Postby Gretyl » Apr 07 2011 03:57:51 pm

Reagraham Lincool wrote:
Gretyl wrote:It's the ideology->platform transition that leads me to criticize ParEcon for being intellectual masturbation. I agree that worker management should move away from power hierarchies if we have proven alternative models. I don't see speculative models that are "shovel-ready", but I will admit I am not looking very hard to find them.

What proof would you accept? If I give you Catalonia during the Spanish Civil War or Ukraine under the Russian Civil War, do those not count as a proof-of-concept for at least the viability of such models?

What I've heard about Catalonia sounds good as far as that goes (only in passing, I can't say much beyond: a lasting experiment in anarchist autonomy). Contemporary thinking has evolved from there to... what? What lessons can be learned or reapplied from those cases? I agree with lots of the moral argumentation involved here, but that doesn't mean I'm all rarrin' to realign my politics.
Furthermore, your desire to avoid "speculative" models in the first place speaks volumes.

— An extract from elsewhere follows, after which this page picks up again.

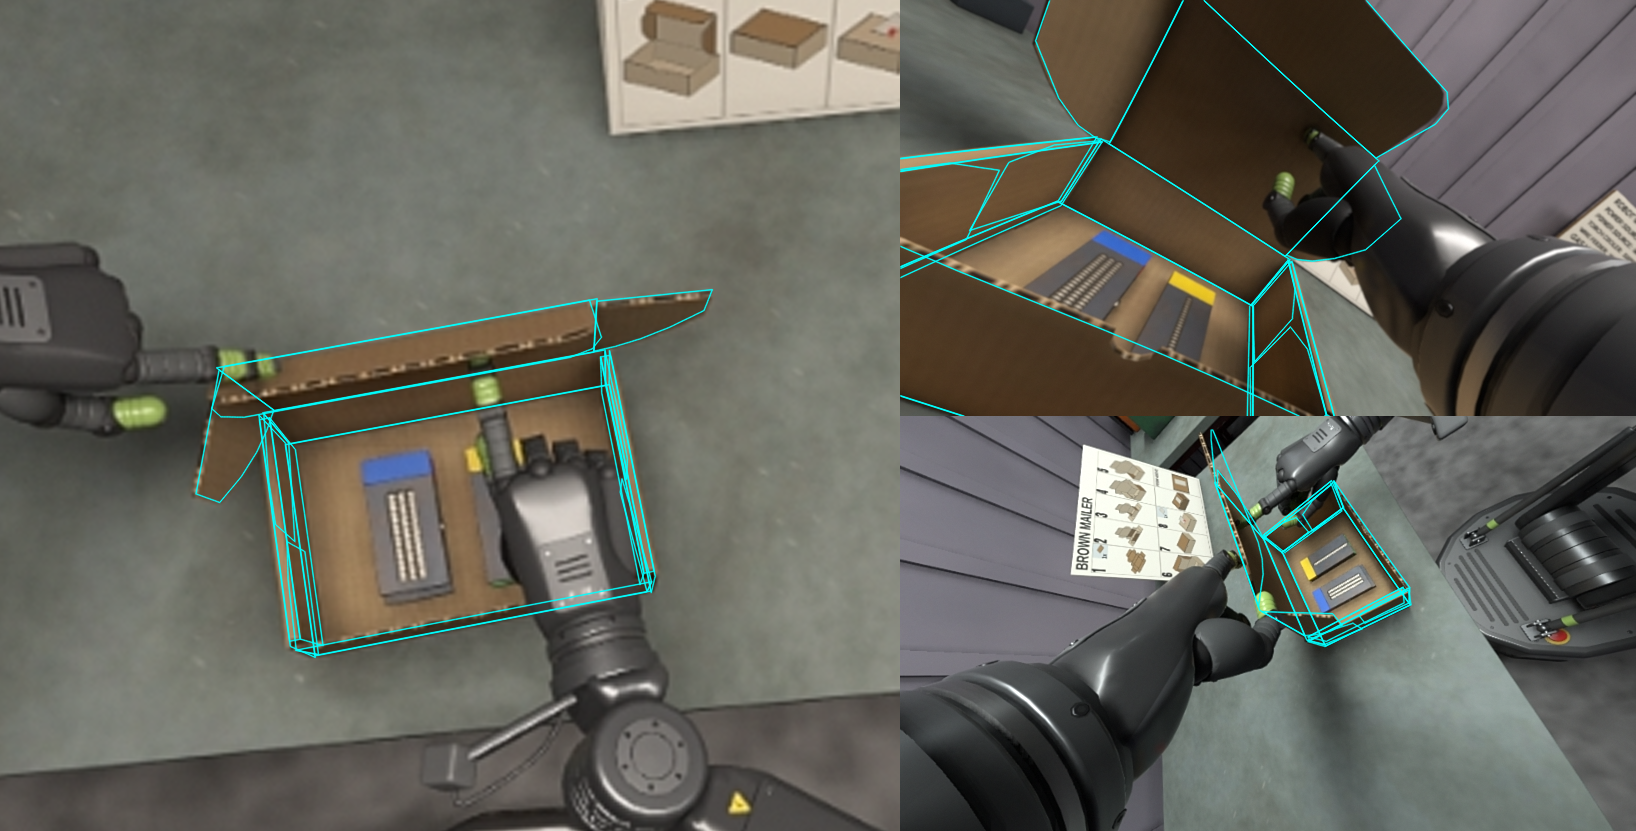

I am a finite being. Being epistemically distant from you is not a crime if I'm willing to learn. I'm curious about speculative models and haven't heard of (m)any. That is not the same as saying I seek to avoid speculative models.
Capitalism (at least of the type advocated by our favorite internet-libertarians) is just as "speculative." And it's no defense to use the form of state-capitalism that represents the status quo. The status quo is built on multiple untenable assumptions (the world being an infinite resource and infinite garbage can being two of the major ones).

Agreed.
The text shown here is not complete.